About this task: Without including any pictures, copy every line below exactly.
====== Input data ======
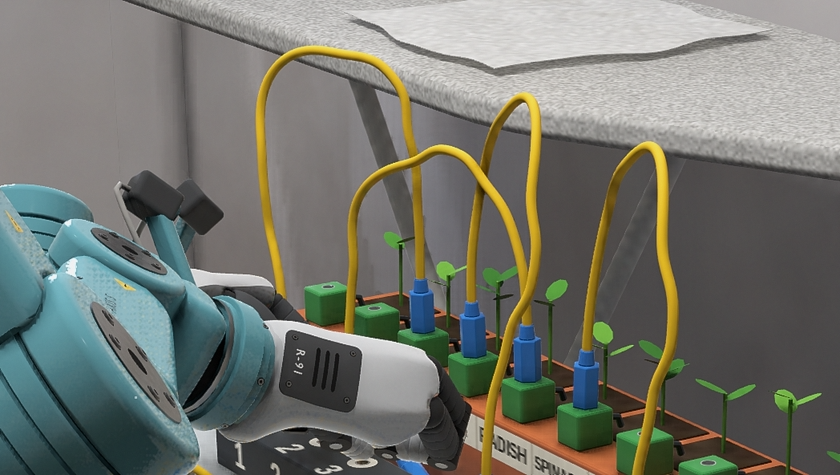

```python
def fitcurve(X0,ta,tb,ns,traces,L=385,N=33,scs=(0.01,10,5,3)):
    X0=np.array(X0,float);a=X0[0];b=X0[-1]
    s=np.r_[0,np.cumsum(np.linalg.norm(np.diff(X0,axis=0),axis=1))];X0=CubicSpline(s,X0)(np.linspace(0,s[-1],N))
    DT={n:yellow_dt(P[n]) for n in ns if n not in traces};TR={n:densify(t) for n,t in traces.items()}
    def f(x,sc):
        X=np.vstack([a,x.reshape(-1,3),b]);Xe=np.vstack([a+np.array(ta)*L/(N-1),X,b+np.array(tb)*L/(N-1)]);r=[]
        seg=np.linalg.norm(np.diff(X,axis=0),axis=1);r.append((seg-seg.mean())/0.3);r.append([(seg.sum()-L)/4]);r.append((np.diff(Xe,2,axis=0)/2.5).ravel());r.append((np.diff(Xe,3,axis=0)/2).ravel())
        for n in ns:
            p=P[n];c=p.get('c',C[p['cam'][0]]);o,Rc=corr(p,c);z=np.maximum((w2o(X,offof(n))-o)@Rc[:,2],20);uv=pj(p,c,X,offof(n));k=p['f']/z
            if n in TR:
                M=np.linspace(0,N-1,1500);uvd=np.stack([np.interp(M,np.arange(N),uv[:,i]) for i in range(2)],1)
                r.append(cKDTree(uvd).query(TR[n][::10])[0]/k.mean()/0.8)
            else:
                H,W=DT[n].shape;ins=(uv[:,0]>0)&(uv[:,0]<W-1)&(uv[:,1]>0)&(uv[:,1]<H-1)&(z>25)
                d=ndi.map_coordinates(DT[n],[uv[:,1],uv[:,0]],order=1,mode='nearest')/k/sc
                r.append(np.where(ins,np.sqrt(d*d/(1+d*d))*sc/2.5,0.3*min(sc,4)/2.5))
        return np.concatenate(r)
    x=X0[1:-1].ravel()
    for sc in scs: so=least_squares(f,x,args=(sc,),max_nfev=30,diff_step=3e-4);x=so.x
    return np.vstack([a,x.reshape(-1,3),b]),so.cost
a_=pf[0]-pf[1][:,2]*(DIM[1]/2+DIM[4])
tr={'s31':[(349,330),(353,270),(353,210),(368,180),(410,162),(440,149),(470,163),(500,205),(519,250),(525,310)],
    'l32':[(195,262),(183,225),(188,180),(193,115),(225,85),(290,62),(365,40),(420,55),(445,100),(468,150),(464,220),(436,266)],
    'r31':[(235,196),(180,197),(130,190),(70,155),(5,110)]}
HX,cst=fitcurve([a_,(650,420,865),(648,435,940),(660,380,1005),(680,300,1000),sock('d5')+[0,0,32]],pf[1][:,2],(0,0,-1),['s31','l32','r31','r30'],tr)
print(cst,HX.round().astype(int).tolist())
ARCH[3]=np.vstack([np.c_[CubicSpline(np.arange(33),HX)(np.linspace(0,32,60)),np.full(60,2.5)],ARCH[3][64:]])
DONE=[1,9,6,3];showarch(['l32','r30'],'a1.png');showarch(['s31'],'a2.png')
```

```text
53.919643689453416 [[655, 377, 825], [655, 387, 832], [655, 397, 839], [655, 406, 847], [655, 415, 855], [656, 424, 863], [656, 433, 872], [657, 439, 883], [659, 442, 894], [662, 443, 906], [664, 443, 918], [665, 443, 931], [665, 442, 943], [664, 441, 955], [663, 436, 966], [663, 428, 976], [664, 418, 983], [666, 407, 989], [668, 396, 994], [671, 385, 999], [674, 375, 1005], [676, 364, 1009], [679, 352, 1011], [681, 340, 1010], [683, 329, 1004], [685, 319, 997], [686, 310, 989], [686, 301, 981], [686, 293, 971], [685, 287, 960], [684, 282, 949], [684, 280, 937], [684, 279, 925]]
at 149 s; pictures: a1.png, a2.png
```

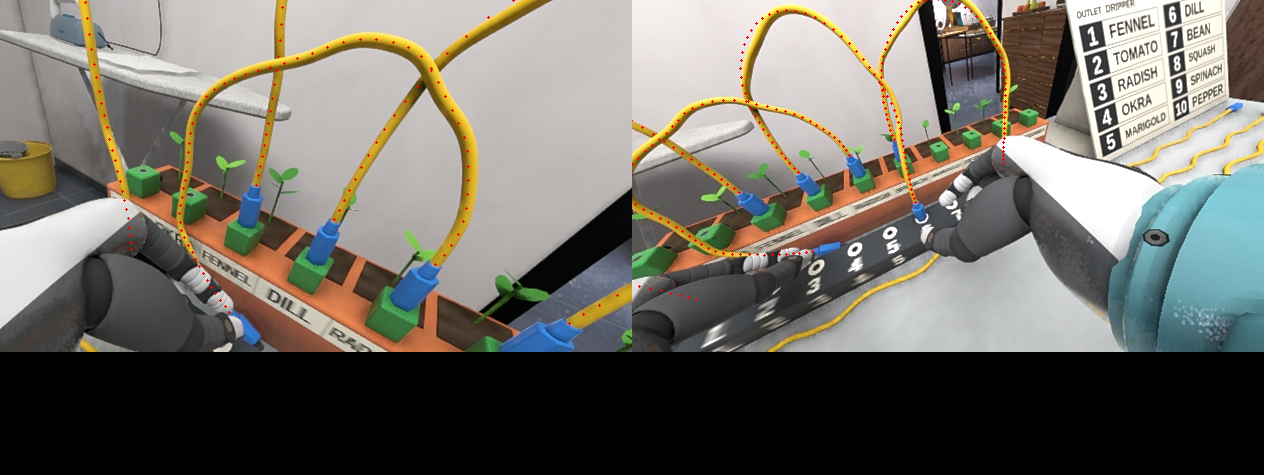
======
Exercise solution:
```python
def fitcurve(X0,ta,tb,ns,traces,L=385,N=33,scs=(0.01,10,5,3)):
    X0=np.array(X0,float);a=X0[0];b=X0[-1]
    s=np.r_[0,np.cumsum(np.linalg.norm(np.diff(X0,axis=0),axis=1))];X0=CubicSpline(s,X0)(np.linspace(0,s[-1],N))
    DT={n:yellow_dt(P[n]) for n in ns if n not in traces};TR={n:densify(t) for n,t in traces.items()}
    def f(x,sc):
        X=np.vstack([a,x.reshape(-1,3),b]);Xe=np.vstack([a+np.array(ta)*L/(N-1),X,b+np.array(tb)*L/(N-1)]);r=[]
        seg=np.linalg.norm(np.diff(X,axis=0),axis=1);r.append((seg-seg.mean())/0.3);r.append([(seg.sum()-L)/4]);r.append((np.diff(Xe,2,axis=0)/2.5).ravel());r.append((np.diff(Xe,3,axis=0)/2).ravel())
        for n in ns:
            p=P[n];c=p.get('c',C[p['cam'][0]]);o,Rc=corr(p,c);z=np.maximum((w2o(X,offof(n))-o)@Rc[:,2],20);uv=pj(p,c,X,offof(n));k=p['f']/z
            if n in TR:
                M=np.linspace(0,N-1,1500);uvd=np.stack([np.interp(M,np.arange(N),uv[:,i]) for i in range(2)],1)
                r.append(cKDTree(uvd).query(TR[n][::10])[0]/k.mean()/0.8)
            else:
                H,W=DT[n].shape;ins=(uv[:,0]>0)&(uv[:,0]<W-1)&(uv[:,1]>0)&(uv[:,1]<H-1)&(z>25)
                d=ndi.map_coordinates(DT[n],[uv[:,1],uv[:,0]],order=1,mode='nearest')/k/sc
                r.append(np.where(ins,np.sqrt(d*d/(1+d*d))*sc/2.5,0.3*min(sc,4)/2.5))
        return np.concatenate(r)
    x=X0[1:-1].ravel()
    for sc in scs: so=least_squares(f,x,args=(sc,),max_nfev=30,diff_step=3e-4);x=so.x
    return np.vstack([a,x.reshape(-1,3),b]),so.cost
a_=pf[0]-pf[1][:,2]*(DIM[1]/2+DIM[4])
tr={'s31':[(349,330),(353,270),(353,210),(368,180),(410,162),(440,149),(470,163),(500,205),(519,250),(525,310)],
    'l32':[(195,262),(183,225),(188,180),(193,115),(225,85),(290,62),(365,40),(420,55),(445,100),(468,150),(464,220),(436,266)],
    'r31':[(235,196),(180,197),(130,190),(70,155),(5,110)]}
HX,cst=fitcurve([a_,(650,420,865),(648,435,940),(660,380,1005),(680,300,1000),sock('d5')+[0,0,32]],pf[1][:,2],(0,0,-1),['s31','l32','r31','r30'],tr)
print(cst,HX.round().astype(int).tolist())
ARCH[3]=np.vstack([np.c_[CubicSpline(np.arange(33),HX)(np.linspace(0,32,60)),np.full(60,2.5)],ARCH[3][64:]])
DONE=[1,9,6,3];showarch(['l32','r30'],'a1.png');showarch(['s31'],'a2.png')
```

```text
53.919643689453416 [[655, 377, 825], [655, 387, 832], [655, 397, 839], [655, 406, 847], [655, 415, 855], [656, 424, 863], [656, 433, 872], [657, 439, 883], [659, 442, 894], [662, 443, 906], [664, 443, 918], [665, 443, 931], [665, 442, 943], [664, 441, 955], [663, 436, 966], [663, 428, 976], [664, 418, 983], [666, 407, 989], [668, 396, 994], [671, 385, 999], [674, 375, 1005], [676, 364, 1009], [679, 352, 1011], [681, 340, 1010], [683, 329, 1004], [685, 319, 997], [686, 310, 989], [686, 301, 981], [686, 293, 971], [685, 287, 960], [684, 282, 949], [684, 280, 937], [684, 279, 925]]
at 149 s; pictures: a1.png, a2.png
```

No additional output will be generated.